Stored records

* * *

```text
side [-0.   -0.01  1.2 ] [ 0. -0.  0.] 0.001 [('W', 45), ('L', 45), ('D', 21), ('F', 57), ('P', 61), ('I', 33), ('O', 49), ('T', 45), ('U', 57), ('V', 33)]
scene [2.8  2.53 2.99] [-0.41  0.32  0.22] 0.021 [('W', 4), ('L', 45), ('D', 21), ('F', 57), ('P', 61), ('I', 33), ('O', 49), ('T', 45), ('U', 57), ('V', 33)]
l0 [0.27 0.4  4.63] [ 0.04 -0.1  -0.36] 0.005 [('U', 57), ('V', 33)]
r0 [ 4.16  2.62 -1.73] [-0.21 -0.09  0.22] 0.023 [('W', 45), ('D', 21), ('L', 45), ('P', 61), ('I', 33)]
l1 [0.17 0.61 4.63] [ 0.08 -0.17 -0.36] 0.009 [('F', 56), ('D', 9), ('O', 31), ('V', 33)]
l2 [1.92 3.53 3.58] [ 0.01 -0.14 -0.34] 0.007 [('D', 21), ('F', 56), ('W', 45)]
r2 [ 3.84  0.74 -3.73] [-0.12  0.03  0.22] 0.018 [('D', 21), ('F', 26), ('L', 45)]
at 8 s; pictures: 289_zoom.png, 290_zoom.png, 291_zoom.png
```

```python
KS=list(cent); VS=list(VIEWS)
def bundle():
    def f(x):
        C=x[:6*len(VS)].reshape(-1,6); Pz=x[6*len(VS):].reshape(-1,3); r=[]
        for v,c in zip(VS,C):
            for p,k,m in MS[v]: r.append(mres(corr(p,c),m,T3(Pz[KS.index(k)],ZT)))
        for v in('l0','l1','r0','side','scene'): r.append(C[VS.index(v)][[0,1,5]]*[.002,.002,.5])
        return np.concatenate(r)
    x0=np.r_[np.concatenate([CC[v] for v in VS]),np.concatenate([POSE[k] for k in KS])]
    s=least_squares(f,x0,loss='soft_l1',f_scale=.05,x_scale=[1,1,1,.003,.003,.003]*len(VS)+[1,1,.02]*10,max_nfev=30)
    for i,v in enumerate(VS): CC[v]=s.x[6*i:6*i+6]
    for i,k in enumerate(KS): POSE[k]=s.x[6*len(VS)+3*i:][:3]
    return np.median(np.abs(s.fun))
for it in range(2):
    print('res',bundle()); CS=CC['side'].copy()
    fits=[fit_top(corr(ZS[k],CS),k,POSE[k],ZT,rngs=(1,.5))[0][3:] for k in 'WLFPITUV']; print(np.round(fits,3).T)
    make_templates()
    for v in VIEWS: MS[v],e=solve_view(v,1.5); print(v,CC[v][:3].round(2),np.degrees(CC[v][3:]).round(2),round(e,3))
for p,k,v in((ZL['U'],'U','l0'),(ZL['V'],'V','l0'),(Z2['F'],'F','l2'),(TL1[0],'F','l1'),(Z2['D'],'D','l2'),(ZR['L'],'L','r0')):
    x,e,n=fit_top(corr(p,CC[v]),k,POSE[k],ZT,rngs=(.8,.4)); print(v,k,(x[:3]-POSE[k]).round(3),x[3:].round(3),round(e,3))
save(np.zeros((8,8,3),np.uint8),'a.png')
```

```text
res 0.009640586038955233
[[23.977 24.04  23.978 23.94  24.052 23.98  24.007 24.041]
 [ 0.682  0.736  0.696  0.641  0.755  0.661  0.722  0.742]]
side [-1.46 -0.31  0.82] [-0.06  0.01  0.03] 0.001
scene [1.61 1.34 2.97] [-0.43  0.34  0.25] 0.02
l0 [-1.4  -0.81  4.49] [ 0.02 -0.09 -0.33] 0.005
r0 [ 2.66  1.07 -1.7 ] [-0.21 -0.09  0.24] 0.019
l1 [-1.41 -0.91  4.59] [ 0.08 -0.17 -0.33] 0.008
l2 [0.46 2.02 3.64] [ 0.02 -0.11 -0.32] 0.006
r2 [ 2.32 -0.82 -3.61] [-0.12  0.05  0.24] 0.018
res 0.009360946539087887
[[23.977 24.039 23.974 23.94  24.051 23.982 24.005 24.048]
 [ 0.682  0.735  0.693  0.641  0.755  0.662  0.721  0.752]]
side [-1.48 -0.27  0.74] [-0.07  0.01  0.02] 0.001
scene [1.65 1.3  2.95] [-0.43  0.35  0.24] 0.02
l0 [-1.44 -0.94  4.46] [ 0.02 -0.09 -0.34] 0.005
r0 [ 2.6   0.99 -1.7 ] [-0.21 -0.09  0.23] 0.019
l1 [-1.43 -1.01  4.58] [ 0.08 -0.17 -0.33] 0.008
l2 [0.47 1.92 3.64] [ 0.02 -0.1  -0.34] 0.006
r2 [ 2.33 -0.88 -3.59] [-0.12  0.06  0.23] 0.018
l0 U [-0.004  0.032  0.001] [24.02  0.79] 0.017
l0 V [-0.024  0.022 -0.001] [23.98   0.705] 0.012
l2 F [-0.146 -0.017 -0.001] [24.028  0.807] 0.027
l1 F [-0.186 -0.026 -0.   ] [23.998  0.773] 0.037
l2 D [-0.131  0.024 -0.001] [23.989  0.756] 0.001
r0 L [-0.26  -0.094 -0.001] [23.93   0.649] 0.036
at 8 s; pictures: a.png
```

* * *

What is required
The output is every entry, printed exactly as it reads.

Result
```text
side [-0.   -0.01  1.2 ] [ 0. -0.  0.] 0.001 [('W', 45), ('L', 45), ('D', 21), ('F', 57), ('P', 61), ('I', 33), ('O', 49), ('T', 45), ('U', 57), ('V', 33)]
scene [2.8  2.53 2.99] [-0.41  0.32  0.22] 0.021 [('W', 4), ('L', 45), ('D', 21), ('F', 57), ('P', 61), ('I', 33), ('O', 49), ('T', 45), ('U', 57), ('V', 33)]
l0 [0.27 0.4  4.63] [ 0.04 -0.1  -0.36] 0.005 [('U', 57), ('V', 33)]
r0 [ 4.16  2.62 -1.73] [-0.21 -0.09  0.22] 0.023 [('W', 45), ('D', 21), ('L', 45), ('P', 61), ('I', 33)]
l1 [0.17 0.61 4.63] [ 0.08 -0.17 -0.36] 0.009 [('F', 56), ('D', 9), ('O', 31), ('V', 33)]
l2 [1.92 3.53 3.58] [ 0.01 -0.14 -0.34] 0.007 [('D', 21), ('F', 56), ('W', 45)]
r2 [ 3.84  0.74 -3.73] [-0.12  0.03  0.22] 0.018 [('D', 21), ('F', 26), ('L', 45)]
at 8 s; pictures: 289_zoom.png, 290_zoom.png, 291_zoom.png
```

```python
KS=list(cent); VS=list(VIEWS)
def bundle():
    def f(x):
        C=x[:6*len(VS)].reshape(-1,6); Pz=x[6*len(VS):].reshape(-1,3); r=[]
        for v,c in zip(VS,C):
            for p,k,m in MS[v]: r.append(mres(corr(p,c),m,T3(Pz[KS.index(k)],ZT)))
        for v in('l0','l1','r0','side','scene'): r.append(C[VS.index(v)][[0,1,5]]*[.002,.002,.5])
        return np.concatenate(r)
    x0=np.r_[np.concatenate([CC[v] for v in VS]),np.concatenate([POSE[k] for k in KS])]
    s=least_squares(f,x0,loss='soft_l1',f_scale=.05,x_scale=[1,1,1,.003,.003,.003]*len(VS)+[1,1,.02]*10,max_nfev=30)
    for i,v in enumerate(VS): CC[v]=s.x[6*i:6*i+6]
    for i,k in enumerate(KS): POSE[k]=s.x[6*len(VS)+3*i:][:3]
    return np.median(np.abs(s.fun))
for it in range(2):
    print('res',bundle()); CS=CC['side'].copy()
    fits=[fit_top(corr(ZS[k],CS),k,POSE[k],ZT,rngs=(1,.5))[0][3:] for k in 'WLFPITUV']; print(np.round(fits,3).T)
    make_templates()
    for v in VIEWS: MS[v],e=solve_view(v,1.5); print(v,CC[v][:3].round(2),np.degrees(CC[v][3:]).round(2),round(e,3))
for p,k,v in((ZL['U'],'U','l0'),(ZL['V'],'V','l0'),(Z2['F'],'F','l2'),(TL1[0],'F','l1'),(Z2['D'],'D','l2'),(ZR['L'],'L','r0')):
    x,e,n=fit_top(corr(p,CC[v]),k,POSE[k],ZT,rngs=(.8,.4)); print(v,k,(x[:3]-POSE[k]).round(3),x[3:].round(3),round(e,3))
save(np.zeros((8,8,3),np.uint8),'a.png')
```

```text
res 0.009640586038955233
[[23.977 24.04  23.978 23.94  24.052 23.98  24.007 24.041]
 [ 0.682  0.736  0.696  0.641  0.755  0.661  0.722  0.742]]
side [-1.46 -0.31  0.82] [-0.06  0.01  0.03] 0.001
scene [1.61 1.34 2.97] [-0.43  0.34  0.25] 0.02
l0 [-1.4  -0.81  4.49] [ 0.02 -0.09 -0.33] 0.005
r0 [ 2.66  1.07 -1.7 ] [-0.21 -0.09  0.24] 0.019
l1 [-1.41 -0.91  4.59] [ 0.08 -0.17 -0.33] 0.008
l2 [0.46 2.02 3.64] [ 0.02 -0.11 -0.32] 0.006
r2 [ 2.32 -0.82 -3.61] [-0.12  0.05  0.24] 0.018
res 0.009360946539087887
[[23.977 24.039 23.974 23.94  24.051 23.982 24.005 24.048]
 [ 0.682  0.735  0.693  0.641  0.755  0.662  0.721  0.752]]
side [-1.48 -0.27  0.74] [-0.07  0.01  0.02] 0.001
scene [1.65 1.3  2.95] [-0.43  0.35  0.24] 0.02
l0 [-1.44 -0.94  4.46] [ 0.02 -0.09 -0.34] 0.005
r0 [ 2.6   0.99 -1.7 ] [-0.21 -0.09  0.23] 0.019
l1 [-1.43 -1.01  4.58] [ 0.08 -0.17 -0.33] 0.008
l2 [0.47 1.92 3.64] [ 0.02 -0.1  -0.34] 0.006
r2 [ 2.33 -0.88 -3.59] [-0.12  0.06  0.23] 0.018
l0 U [-0.004  0.032  0.001] [24.02  0.79] 0.017
l0 V [-0.024  0.022 -0.001] [23.98   0.705] 0.012
l2 F [-0.146 -0.017 -0.001] [24.028  0.807] 0.027
l1 F [-0.186 -0.026 -0.   ] [23.998  0.773] 0.037
l2 D [-0.131  0.024 -0.001] [23.989  0.756] 0.001
r0 L [-0.26  -0.094 -0.001] [23.93   0.649] 0.036
at 8 s; pictures: a.png
```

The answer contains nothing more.